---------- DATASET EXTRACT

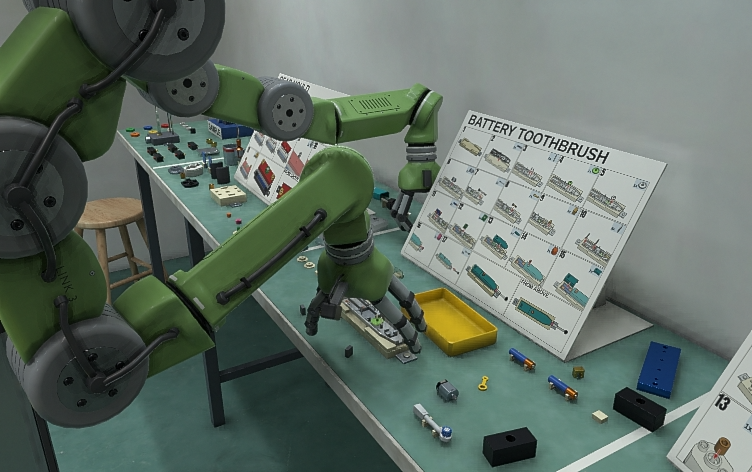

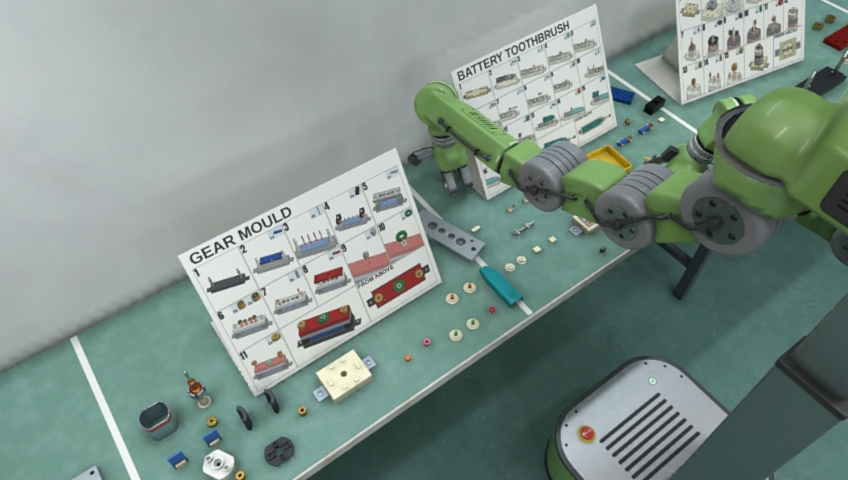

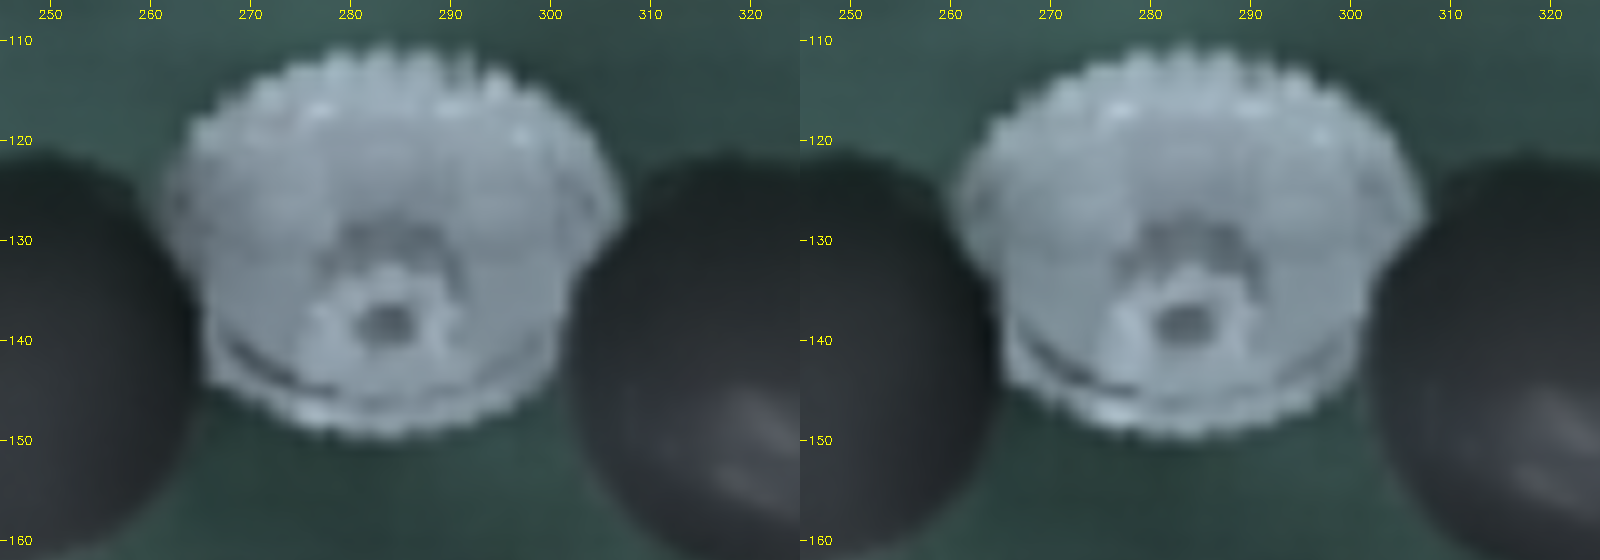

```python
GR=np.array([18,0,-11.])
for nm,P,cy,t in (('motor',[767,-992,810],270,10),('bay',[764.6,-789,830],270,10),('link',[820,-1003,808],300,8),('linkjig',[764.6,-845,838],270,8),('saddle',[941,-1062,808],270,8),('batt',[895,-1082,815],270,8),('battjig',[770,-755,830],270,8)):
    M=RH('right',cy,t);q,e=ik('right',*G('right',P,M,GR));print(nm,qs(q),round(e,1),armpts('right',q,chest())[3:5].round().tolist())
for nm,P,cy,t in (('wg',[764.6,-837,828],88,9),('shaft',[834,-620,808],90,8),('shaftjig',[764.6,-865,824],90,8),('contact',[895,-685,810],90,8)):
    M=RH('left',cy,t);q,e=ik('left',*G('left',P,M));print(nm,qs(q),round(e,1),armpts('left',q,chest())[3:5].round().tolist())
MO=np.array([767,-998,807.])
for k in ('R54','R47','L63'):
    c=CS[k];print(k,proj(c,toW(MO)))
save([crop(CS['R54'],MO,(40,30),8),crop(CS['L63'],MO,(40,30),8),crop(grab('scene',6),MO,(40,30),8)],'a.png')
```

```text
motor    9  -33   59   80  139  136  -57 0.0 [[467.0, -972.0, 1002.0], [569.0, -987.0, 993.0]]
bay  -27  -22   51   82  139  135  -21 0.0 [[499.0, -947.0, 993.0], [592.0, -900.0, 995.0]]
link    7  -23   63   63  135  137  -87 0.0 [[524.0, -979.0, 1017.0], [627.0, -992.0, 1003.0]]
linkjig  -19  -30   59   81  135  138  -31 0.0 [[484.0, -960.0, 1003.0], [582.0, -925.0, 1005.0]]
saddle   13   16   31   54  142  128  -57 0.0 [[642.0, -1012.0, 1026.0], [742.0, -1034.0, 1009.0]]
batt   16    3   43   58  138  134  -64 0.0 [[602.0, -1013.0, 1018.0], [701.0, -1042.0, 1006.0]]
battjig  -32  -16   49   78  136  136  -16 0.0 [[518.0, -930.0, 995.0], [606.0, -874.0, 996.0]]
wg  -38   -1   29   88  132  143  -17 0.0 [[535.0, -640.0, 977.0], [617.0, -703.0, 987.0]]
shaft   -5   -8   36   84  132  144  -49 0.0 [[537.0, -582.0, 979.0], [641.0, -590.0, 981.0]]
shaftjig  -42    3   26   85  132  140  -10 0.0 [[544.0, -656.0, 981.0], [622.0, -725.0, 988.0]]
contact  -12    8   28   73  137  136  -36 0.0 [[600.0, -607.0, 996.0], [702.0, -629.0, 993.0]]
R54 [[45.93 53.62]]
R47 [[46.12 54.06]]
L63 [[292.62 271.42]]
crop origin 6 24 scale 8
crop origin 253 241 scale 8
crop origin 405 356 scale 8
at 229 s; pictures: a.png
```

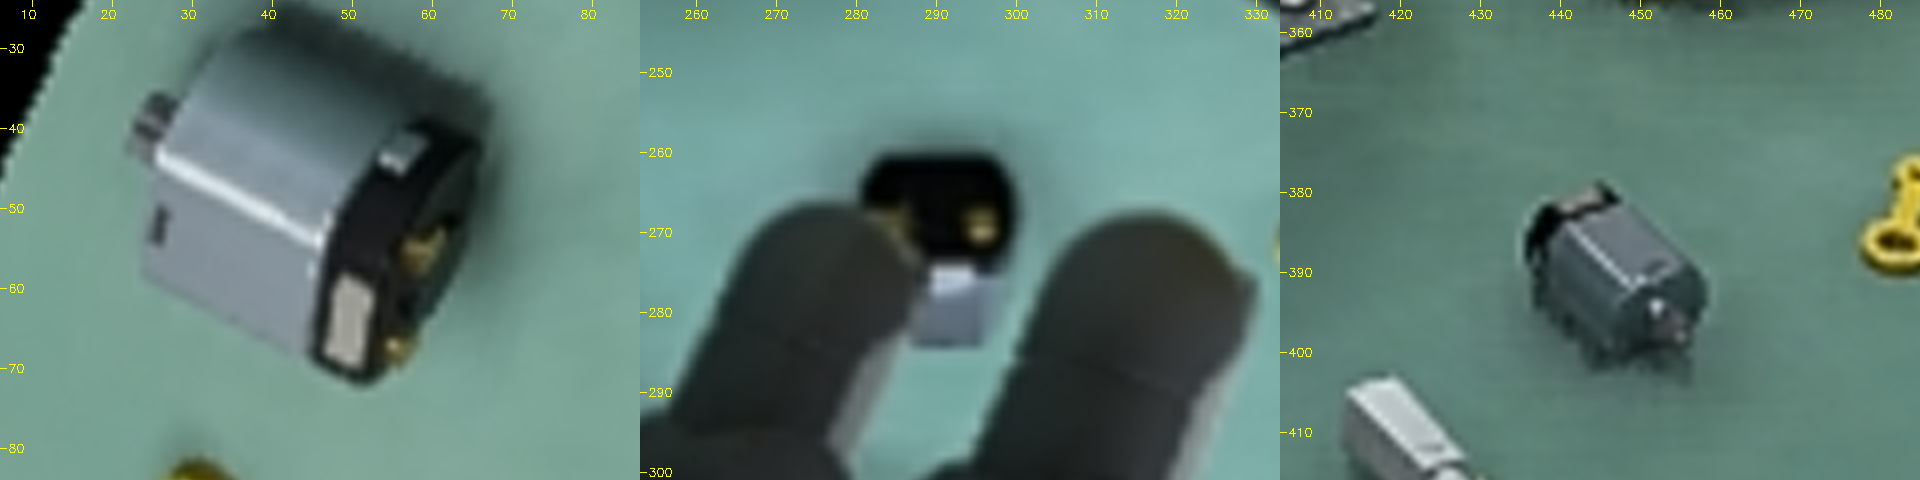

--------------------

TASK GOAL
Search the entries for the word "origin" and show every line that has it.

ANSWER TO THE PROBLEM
crop origin 6 24 scale 8
crop origin 253 241 scale 8
crop origin 405 356 scale 8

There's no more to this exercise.